Let $f\in L^2(\Bbb{T}),\ f\ne0$ and $M=\overline{f\wp_+}$. Prove that, $M$ is simply invariant for $\chi_1$ iff $f\notin \chi_N M$ for some $N>0$ Here we denote $\chi_n$ to be the functions on $\Bbb{T}$ defined as $\chi_n(z)=z^n\ \forall z\in\Bbb{T}$ for $n\in\Bbb{Z}$. We define $\wp_+=\{\sum\limits_{n=0}^N a_n\chi_n|\ a_n\in\Bbb{C},N\ge0\}$ be the space of analytic trigonometric polynomials.
A non-trivial closed subspace $M$ of $L^2(\Bbb{T})$ is said to be simply invariant for $\chi_1$ if $\chi_1M\subset M $ and $\bigcap\limits_{n\ge0}\chi_n M=\{0\}$.
Here $f$ is a non-zero $L^2$ function. Then $M=\overline{f\wp_+}$ is non-trivial closed invariant subspace for $\chi_1$. If $M$ is imply invariant then $\bigcap\limits_{n\ge0}\chi_n M=\{0\}$. Then we have $N>0$ such that $f\notin \chi_N M$. So,one side is done.
But I am stuck with the converse part. Can anyone help me finish the proof? Thanks for your help in advance.
 A: Currently, I am only be able to give a proof based on (the well-known) Wold–von Neumann decomposition theorem and the F. & M.Riesz theorem. Although there may exists some proofs without using any results about the Hardy space $H^2(\mathbb T)$.


If there is a positive integer $N$, such that $f\notin \chi_N M$, then $\bigcap_{n\geq 0} \chi_n M=\{0\}$.

Proof. The assumption is exactly $\chi_N M\neq M$. Moreover, we can assume $N=1$, since $\chi_1M=M$ will implies $\chi_N M=M$.

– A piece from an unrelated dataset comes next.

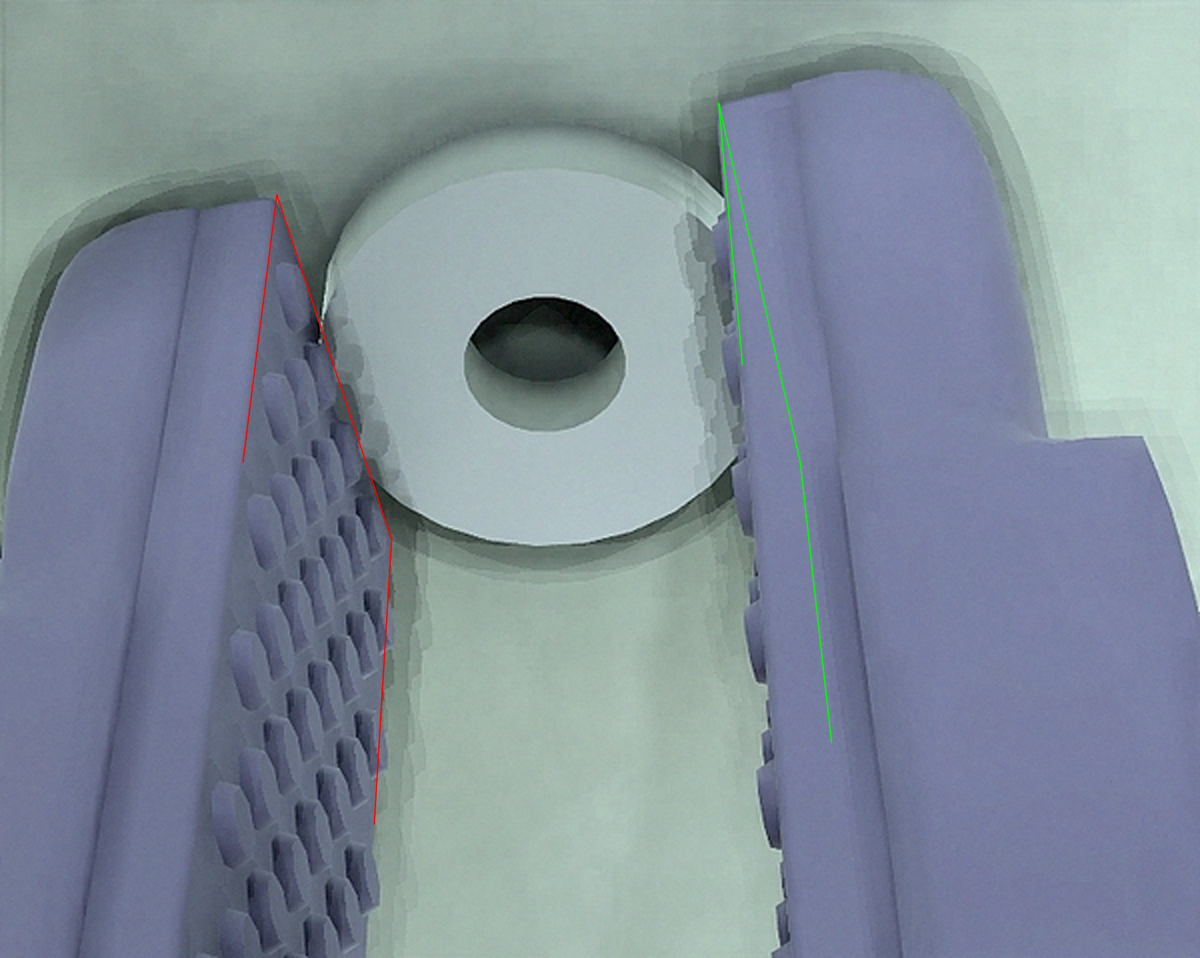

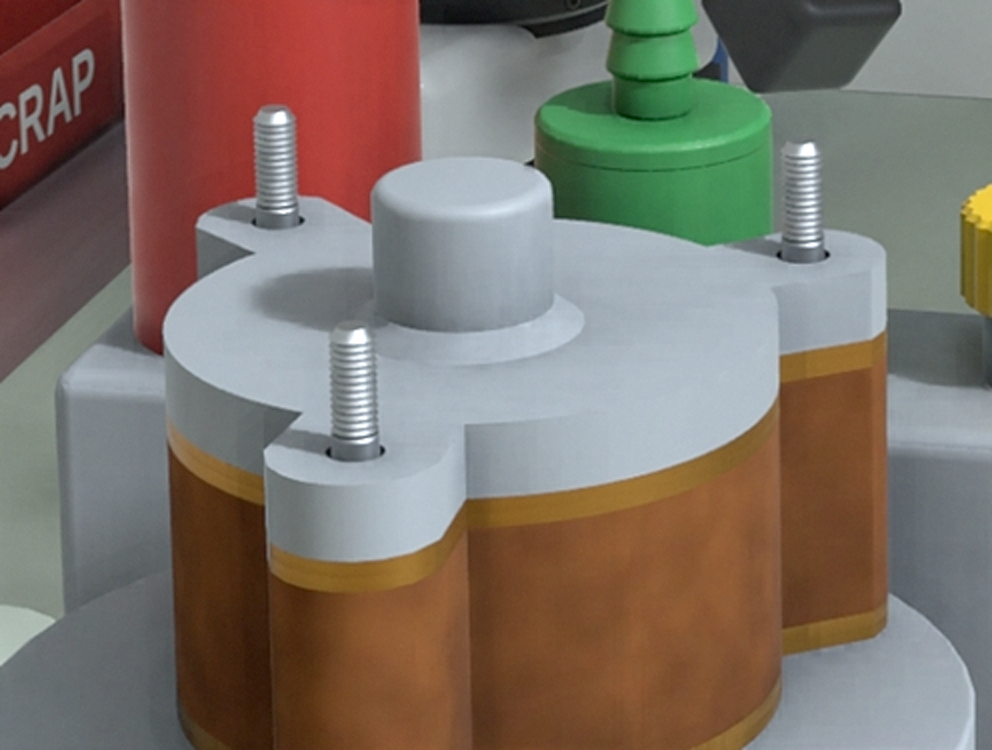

Let $W=M\ominus \chi_1M$ (sometimes, such $W$ is called the wondering subspace). Note that the multiplication operator $M_{\chi_1}$ is an isometry on $M$. It follows from Wold–von Neumann decomposition theorem that $$M=\bigg(\bigoplus_{n\geq 0} \chi_n W\bigg)\bigoplus \bigg(\bigcap_{n\geq 0} \chi_n M \bigg).$$
The key is to observe that $\bigcap_{n\geq 0} \chi_n M$ is also an invariant subspace of $M_{\chi_1}^*$. Consequently, $$\bigcap_{n\geq 0} \chi_n M=\chi_E L^2,$$ where $\chi_E$ is the indicator function of some measurable subset $E$. Note that $W\neq \{0\}$, we chose a nonzero function $g\in W$.
Claim: $|g|$ is a nonzero constant almost everywhere.
The proof of this claim is nothing else but copy the proof of Beurling's theorem. Indeed, because $W\perp \chi_n W$ for $n>0$, we see that $g\perp \chi_n g$ for $n>0$, or equivalently, $$\int_{\mathbb T}|g(z)|^2 z^n =0, \,\,\, n>0.$$ Note that $|g|^2$ is real, by considering the conjugation, we have $$\int_{\mathbb T}|g|^2 z^{n} =0,\,\,\, n<0.$$ The claim follows.
Note that $\chi_n W\perp \bigcap_{n\geq 0} \chi_n M$ and $\bigcap_{n\geq 0} \chi_n M=\chi_E L^2$. In particular, $$\chi_n g\perp \chi_E, \,\,\, n\geq0.$$ That is $$g\chi_E\perp \chi_{n},\,\,\, n\leq 0.$$ This shows $g\chi_E\in H^2(\mathbb T)$. Combining with the previous claim, it follows from F. & M. Riesz theorem that either $E$ is null or $E^c$ is null. We conclude that $\bigcap_{n\geq 0} \chi_n M=\chi_E L^2=\{0\}$ since $M$ is nontrivial. The proof is finished.